One of my more interesting female ancestors was resident in the riverside village of Spyder-Upon-Whey, in the county of Curdshire, during the early nineteenth-century. Or at least that's what our treasured family coloring book says. Alas, the Muffet side of the family has always been somewhat of a mystery. Besides her pronounced arachnophobia, we know no more of Miss Muffet than what is contained within the pages of this heavily crayoned heirloom.

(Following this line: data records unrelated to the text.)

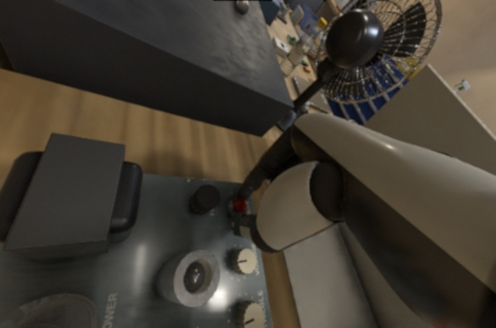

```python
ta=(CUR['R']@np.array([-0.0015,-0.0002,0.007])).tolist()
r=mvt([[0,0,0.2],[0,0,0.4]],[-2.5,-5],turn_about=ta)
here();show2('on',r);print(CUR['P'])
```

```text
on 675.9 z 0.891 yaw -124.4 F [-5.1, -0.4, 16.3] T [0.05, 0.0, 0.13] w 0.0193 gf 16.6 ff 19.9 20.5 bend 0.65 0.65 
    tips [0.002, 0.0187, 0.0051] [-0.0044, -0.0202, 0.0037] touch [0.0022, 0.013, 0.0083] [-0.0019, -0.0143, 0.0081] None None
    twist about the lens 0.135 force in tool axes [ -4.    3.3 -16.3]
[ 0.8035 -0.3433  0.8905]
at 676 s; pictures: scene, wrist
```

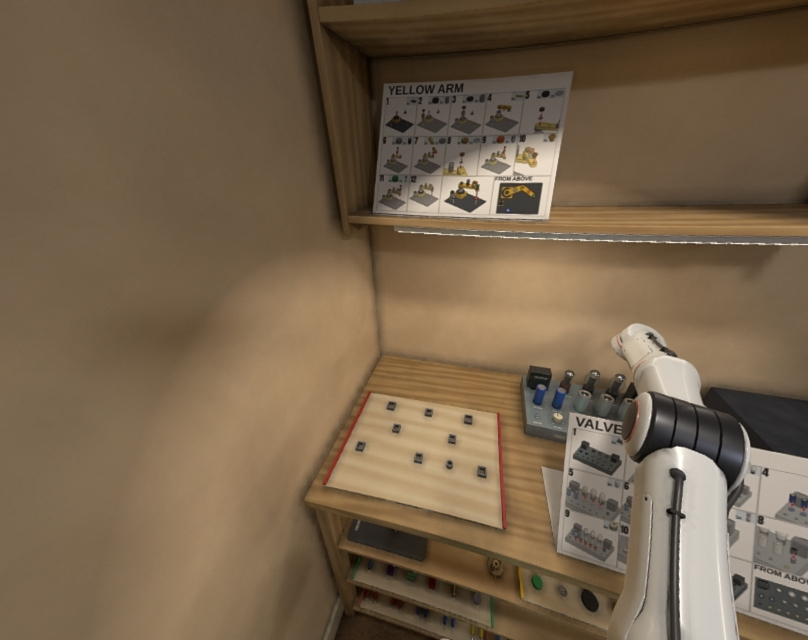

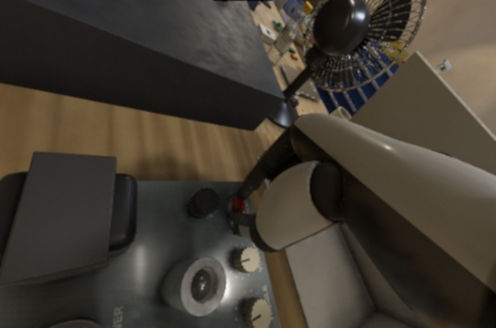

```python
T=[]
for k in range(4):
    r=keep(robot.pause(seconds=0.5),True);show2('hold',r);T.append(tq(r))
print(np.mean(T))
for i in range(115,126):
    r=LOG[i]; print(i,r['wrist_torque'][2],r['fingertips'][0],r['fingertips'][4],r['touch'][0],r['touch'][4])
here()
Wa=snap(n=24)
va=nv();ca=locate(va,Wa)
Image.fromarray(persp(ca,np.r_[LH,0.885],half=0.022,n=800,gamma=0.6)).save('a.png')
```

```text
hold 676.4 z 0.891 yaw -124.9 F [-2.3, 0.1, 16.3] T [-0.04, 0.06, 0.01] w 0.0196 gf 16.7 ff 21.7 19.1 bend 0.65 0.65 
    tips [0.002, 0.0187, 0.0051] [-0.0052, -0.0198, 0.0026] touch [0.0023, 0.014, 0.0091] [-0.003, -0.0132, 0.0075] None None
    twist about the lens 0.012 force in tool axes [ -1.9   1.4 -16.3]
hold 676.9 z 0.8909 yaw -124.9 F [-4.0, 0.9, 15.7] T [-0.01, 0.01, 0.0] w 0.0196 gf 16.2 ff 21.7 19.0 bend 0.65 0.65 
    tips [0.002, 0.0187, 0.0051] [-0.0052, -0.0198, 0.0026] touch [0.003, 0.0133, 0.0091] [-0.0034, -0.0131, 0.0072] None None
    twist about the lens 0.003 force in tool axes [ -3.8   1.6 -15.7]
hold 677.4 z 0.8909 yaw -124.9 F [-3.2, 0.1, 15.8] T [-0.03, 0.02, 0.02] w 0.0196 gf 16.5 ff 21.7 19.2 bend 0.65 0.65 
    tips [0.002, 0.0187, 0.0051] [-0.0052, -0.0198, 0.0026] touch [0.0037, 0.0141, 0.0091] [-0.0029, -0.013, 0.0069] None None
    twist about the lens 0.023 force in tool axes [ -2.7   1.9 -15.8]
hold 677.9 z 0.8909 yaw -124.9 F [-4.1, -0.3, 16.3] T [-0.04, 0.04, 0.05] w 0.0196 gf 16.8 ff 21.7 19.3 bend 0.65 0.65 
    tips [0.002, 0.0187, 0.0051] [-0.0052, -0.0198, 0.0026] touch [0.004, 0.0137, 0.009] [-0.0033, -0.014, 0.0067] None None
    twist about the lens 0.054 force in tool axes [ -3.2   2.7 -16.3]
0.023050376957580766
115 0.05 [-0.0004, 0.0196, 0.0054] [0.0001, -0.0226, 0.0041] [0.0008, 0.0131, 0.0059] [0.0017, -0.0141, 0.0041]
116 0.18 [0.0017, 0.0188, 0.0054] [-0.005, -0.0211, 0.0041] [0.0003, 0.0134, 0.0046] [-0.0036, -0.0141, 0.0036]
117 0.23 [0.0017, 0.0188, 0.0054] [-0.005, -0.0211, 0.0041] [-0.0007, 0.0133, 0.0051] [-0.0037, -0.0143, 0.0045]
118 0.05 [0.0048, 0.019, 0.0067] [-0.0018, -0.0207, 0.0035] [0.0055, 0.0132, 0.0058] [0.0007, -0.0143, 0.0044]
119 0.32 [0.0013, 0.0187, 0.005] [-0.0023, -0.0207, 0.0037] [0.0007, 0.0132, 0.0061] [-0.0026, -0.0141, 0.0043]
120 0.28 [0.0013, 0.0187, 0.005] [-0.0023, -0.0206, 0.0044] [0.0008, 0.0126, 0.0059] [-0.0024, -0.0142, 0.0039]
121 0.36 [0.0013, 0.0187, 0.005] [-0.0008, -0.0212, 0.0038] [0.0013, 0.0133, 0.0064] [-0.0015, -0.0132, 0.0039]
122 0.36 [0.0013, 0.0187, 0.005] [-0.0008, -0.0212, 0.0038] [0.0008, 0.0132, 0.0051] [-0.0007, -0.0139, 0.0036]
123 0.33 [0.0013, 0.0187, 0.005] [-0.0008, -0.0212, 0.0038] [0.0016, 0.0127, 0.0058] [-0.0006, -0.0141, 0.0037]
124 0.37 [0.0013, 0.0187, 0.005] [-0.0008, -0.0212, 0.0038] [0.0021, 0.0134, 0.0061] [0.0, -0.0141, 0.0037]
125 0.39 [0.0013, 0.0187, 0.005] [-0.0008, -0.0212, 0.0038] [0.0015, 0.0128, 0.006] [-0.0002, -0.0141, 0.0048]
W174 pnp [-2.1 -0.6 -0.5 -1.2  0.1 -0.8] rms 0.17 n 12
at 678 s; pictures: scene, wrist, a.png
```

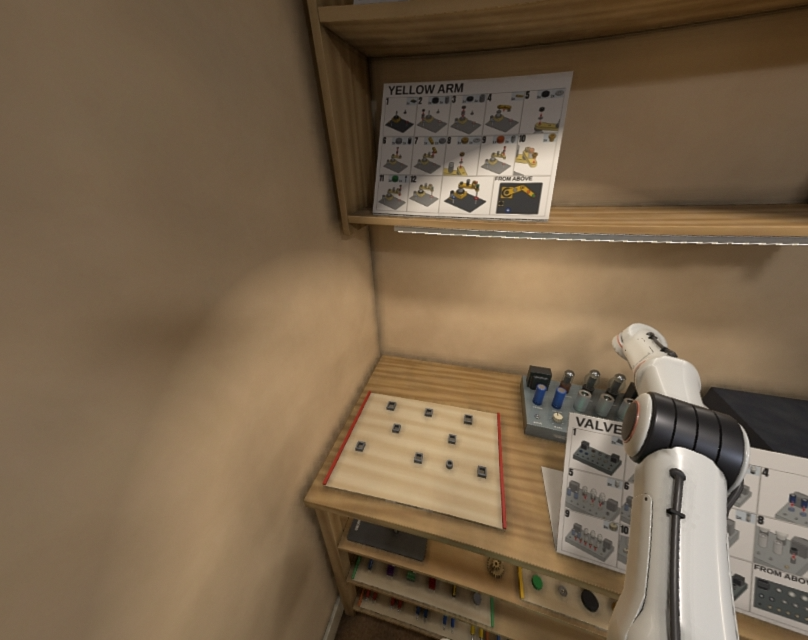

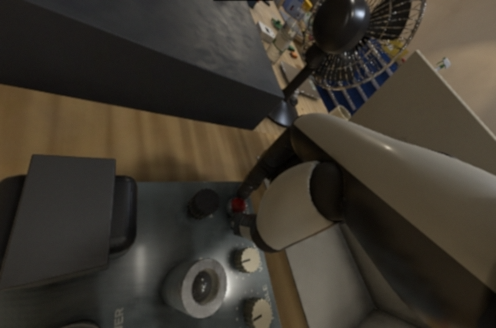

She was noticeably short, somewhat skittish and unconventional, preferring to sit on the ground during her woodland rambles rather than employing a deckchair, shooting stick or other alfresco seating device. Consequently, she appears to have suffered from an alarmingly red, sort of scribbly complexion with excessively rosy cheeks and an overall unnatural ruddiness extending to both her arms and legs. Her hair was a multi-fringed tangle of dark brown strands sticking out at strange, gravity-defying angles, as if it had been thrown on top of her head by a frustrated knitter of chunky brown sweaters.
Overall Miss Muffet must have looked extremely rough when judged by the genteel standards of her fellow Victorians, and such an unappealing visage has led my Great Aunt Mary Mary, always one to forward a contrary opinion, to suggest that Miss Muffet was probably a lesbian. But she's one to talk with all her pretty maids in a row.

My great Aunt Mary had a little lamb, she used to sit on a tuffet eating her curtains away.